Naturally, when companies are aware of potential disruptions, they can accumulate inventory to cushion the effect. This can be in anticipation of either a one-time phenomenon or a continuing situation. For example, prior to the West Coast port lockout in October 2002, Wal-Mart stockpiled some three to five weeks' worth of inventory to prevent the disruption from affecting holiday sales, and NUMMI accumulated several days' worth of parts supply. And when companies enter into an agreement with a supplier whose deliveries are less than predictable (because of distance, location, or process peculiarities), those companies can change their policies to increase inventory by using a higher "reorder point" in their inventory management. Unilever, for example, increased its North American safety stocks of Q-Tips by 10 percent as part of contracting all the production to a Puerto Rico plant.

Redundant Capacity

Instead of using inventory for redundancy, some enterprises use redundant capacity for mission-critical business units. Boston Scientific manufactures an array of high-tech medical devices such as drug-coated stents that prop open the arteries of heart patients and help keep them blockage-free. For these specialized products, the company uses an array of sophisticated manufacturing systems to laser-cut nickel-titanium tubes into the delicate yet strong meshes that then receive the company's patented coatings. The nature of the product, and FDA regulations, specify meticulously clean and controlled production conditions. Each lot of stents must be traceable, requiring some 40 pages of paper-work to certify when, where, and how the devices in the lot were manufactured.

Were Boston Scientific to suffer from a disruption of its manufacturing facilities (eg, a fire, industrial accident, or contamination), the company knows that the time to fix and recertify a disrupted facility could leave the company without a major portion of its revenues and profits and allow its aggressive competitors to take Boston Scientific's market share.

After assessing its vulnerabilities, Boston Scientific built redundant production lines for some of its most important products. These alternative manufacturing facilities are kept FDA-certified and ready to go in the event of a disruption. The company also has personnel who maintain the skill levels needed to operate those redundant lines. Although such redundancy is not inexpensive, the company realized that failing to maintain redundancy risks the entire company and decided to protect itself against that risk. Other companies aim for less than 100 percent capacity utilization rates on their existing production lines, reasoning that the unused capacity acts as a cushion to absorb unanticipated large orders.

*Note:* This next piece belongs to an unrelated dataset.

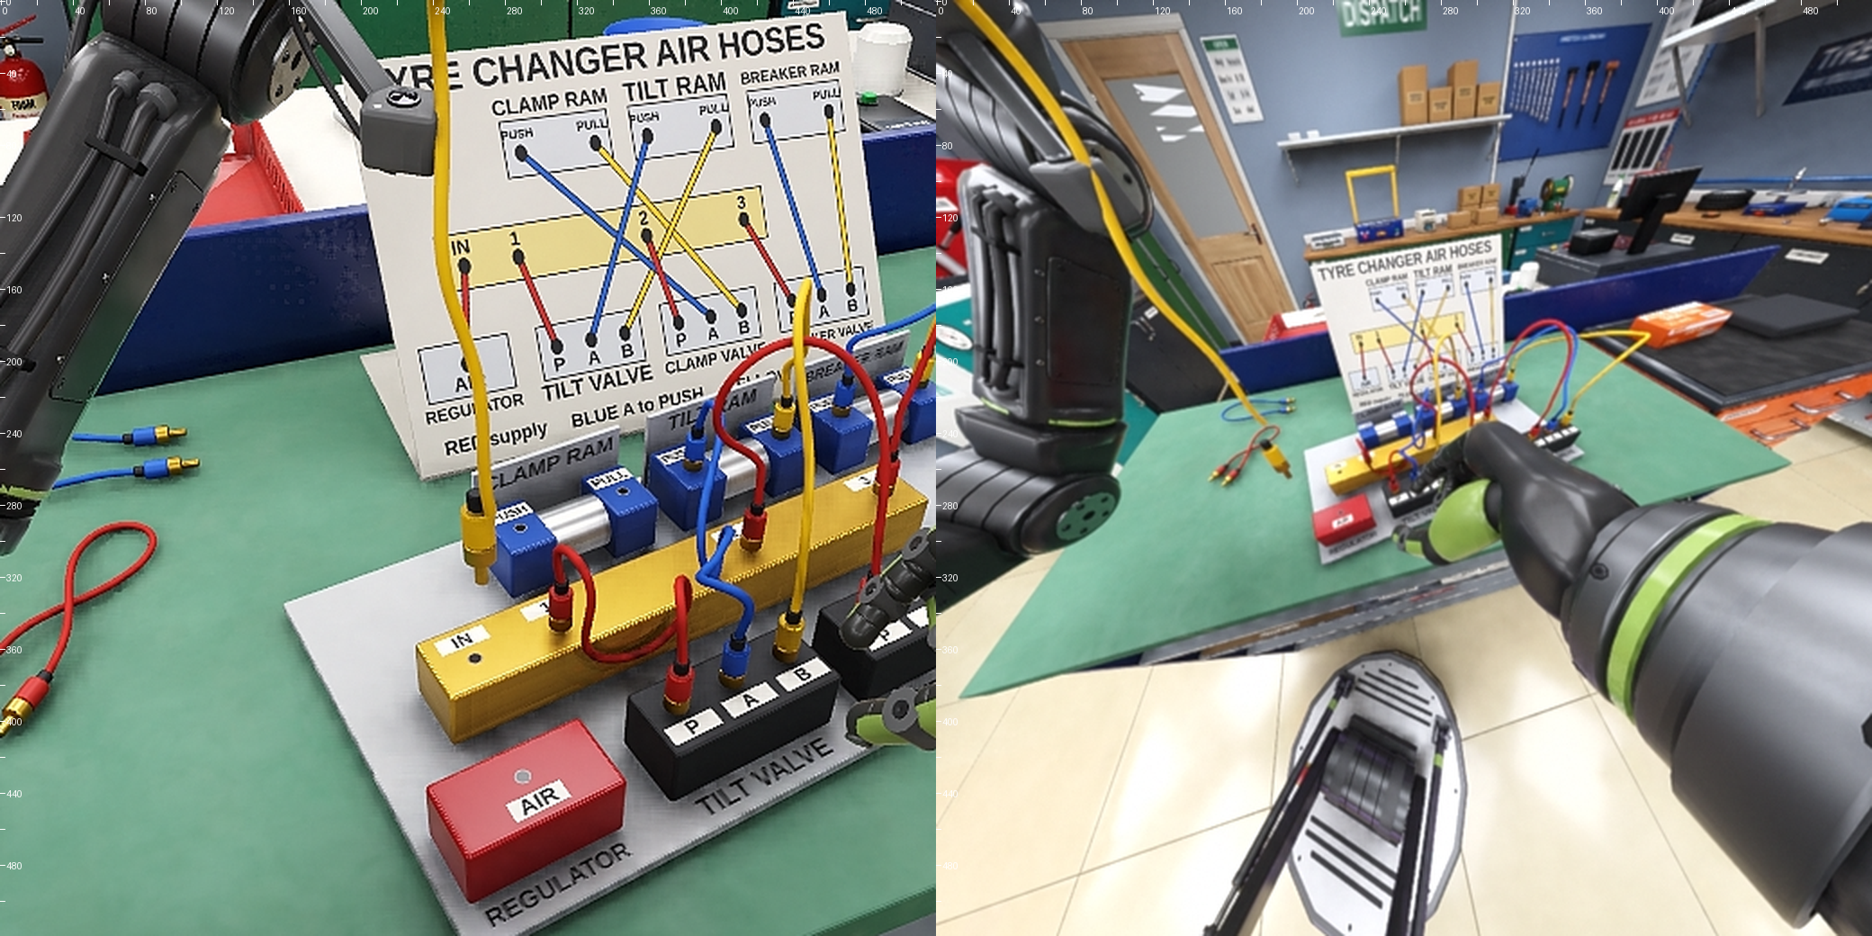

Yet other companies, such as Helix, a maker of high-performance vacuum pumps, rely on their suppliers to provide extra capacity. Helix used Demand Flow Technology, in part, to segment its manufacturing processes into short, easily taught steps that in an emergency can be transferred to others. Having analyzed the capacities and capabilities of suppliers, Helix knows that it could quickly teach certain suppliers to make its products.